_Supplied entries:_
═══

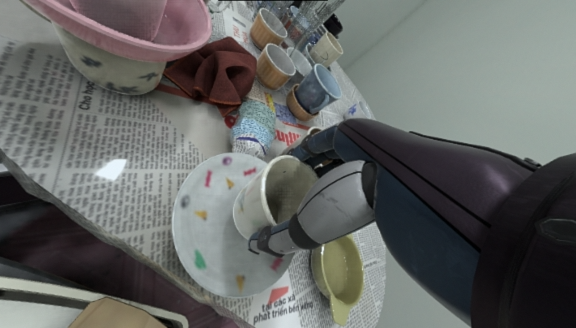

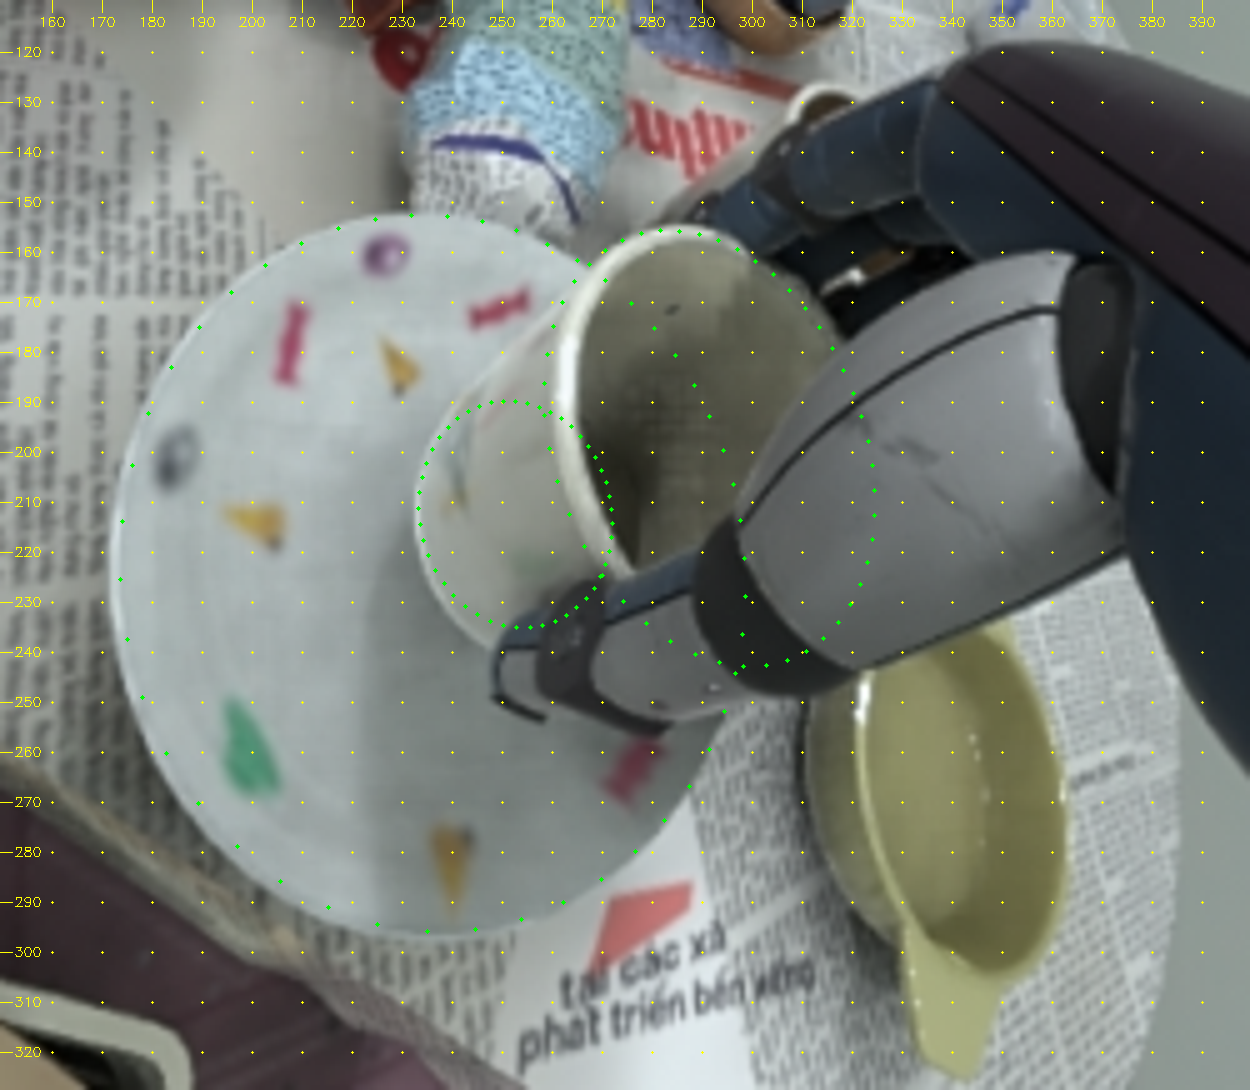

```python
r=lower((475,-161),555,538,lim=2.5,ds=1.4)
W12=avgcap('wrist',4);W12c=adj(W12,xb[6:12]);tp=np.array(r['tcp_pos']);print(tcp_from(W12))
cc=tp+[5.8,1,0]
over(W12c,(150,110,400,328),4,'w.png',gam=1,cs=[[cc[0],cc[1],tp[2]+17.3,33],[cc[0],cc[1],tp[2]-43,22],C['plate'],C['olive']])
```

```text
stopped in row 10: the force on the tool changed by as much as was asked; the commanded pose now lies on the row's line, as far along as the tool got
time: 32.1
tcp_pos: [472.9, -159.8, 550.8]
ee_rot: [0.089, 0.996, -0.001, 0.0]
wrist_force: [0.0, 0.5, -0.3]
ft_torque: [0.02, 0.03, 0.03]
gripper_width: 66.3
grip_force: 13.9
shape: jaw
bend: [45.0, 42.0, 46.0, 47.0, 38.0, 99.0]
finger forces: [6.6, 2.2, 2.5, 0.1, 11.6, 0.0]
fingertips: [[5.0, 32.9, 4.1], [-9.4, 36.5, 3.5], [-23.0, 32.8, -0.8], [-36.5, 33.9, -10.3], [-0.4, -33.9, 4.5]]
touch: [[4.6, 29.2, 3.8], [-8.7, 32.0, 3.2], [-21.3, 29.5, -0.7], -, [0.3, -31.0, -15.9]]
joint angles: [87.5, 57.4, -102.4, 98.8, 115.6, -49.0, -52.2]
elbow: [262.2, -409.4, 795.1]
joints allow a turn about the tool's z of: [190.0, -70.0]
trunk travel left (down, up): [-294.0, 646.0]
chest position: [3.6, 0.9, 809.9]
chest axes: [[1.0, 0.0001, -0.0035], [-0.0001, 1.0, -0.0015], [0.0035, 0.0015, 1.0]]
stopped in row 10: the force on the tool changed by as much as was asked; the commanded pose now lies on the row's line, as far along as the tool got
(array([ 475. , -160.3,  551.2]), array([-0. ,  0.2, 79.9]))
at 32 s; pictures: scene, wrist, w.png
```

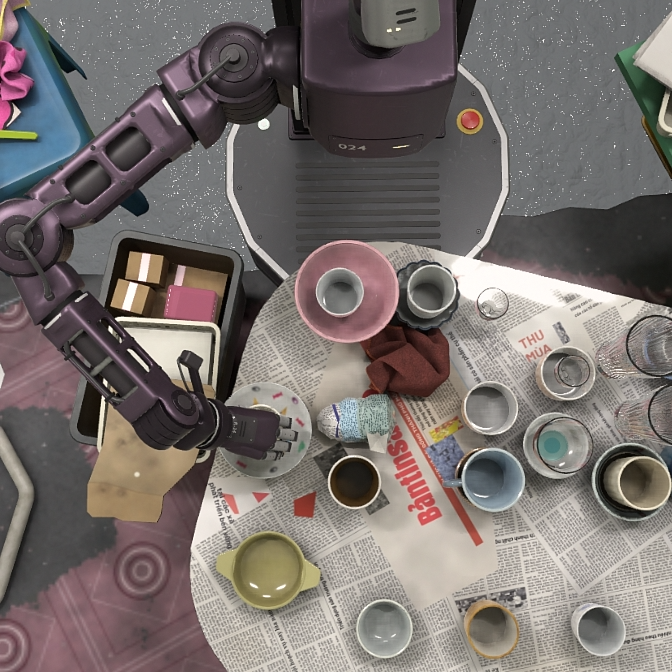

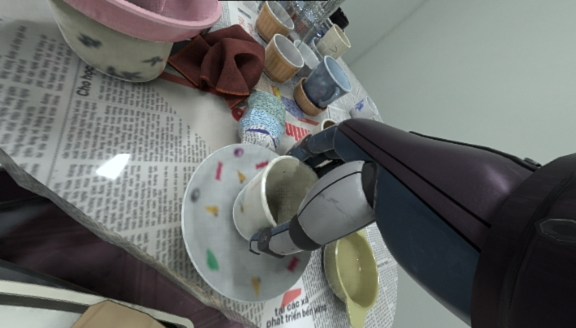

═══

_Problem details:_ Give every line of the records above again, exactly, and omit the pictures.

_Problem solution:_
```python
r=lower((475,-161),555,538,lim=2.5,ds=1.4)
W12=avgcap('wrist',4);W12c=adj(W12,xb[6:12]);tp=np.array(r['tcp_pos']);print(tcp_from(W12))
cc=tp+[5.8,1,0]
over(W12c,(150,110,400,328),4,'w.png',gam=1,cs=[[cc[0],cc[1],tp[2]+17.3,33],[cc[0],cc[1],tp[2]-43,22],C['plate'],C['olive']])
```

```text
stopped in row 10: the force on the tool changed by as much as was asked; the commanded pose now lies on the row's line, as far along as the tool got
time: 32.1
tcp_pos: [472.9, -159.8, 550.8]
ee_rot: [0.089, 0.996, -0.001, 0.0]
wrist_force: [0.0, 0.5, -0.3]
ft_torque: [0.02, 0.03, 0.03]
gripper_width: 66.3
grip_force: 13.9
shape: jaw
bend: [45.0, 42.0, 46.0, 47.0, 38.0, 99.0]
finger forces: [6.6, 2.2, 2.5, 0.1, 11.6, 0.0]
fingertips: [[5.0, 32.9, 4.1], [-9.4, 36.5, 3.5], [-23.0, 32.8, -0.8], [-36.5, 33.9, -10.3], [-0.4, -33.9, 4.5]]
touch: [[4.6, 29.2, 3.8], [-8.7, 32.0, 3.2], [-21.3, 29.5, -0.7], -, [0.3, -31.0, -15.9]]
joint angles: [87.5, 57.4, -102.4, 98.8, 115.6, -49.0, -52.2]
elbow: [262.2, -409.4, 795.1]
joints allow a turn about the tool's z of: [190.0, -70.0]
trunk travel left (down, up): [-294.0, 646.0]
chest position: [3.6, 0.9, 809.9]
chest axes: [[1.0, 0.0001, -0.0035], [-0.0001, 1.0, -0.0015], [0.0035, 0.0015, 1.0]]
stopped in row 10: the force on the tool changed by as much as was asked; the commanded pose now lies on the row's line, as far along as the tool got
(array([ 475. , -160.3,  551.2]), array([-0. ,  0.2, 79.9]))
at 32 s; pictures: scene, wrist, w.png
```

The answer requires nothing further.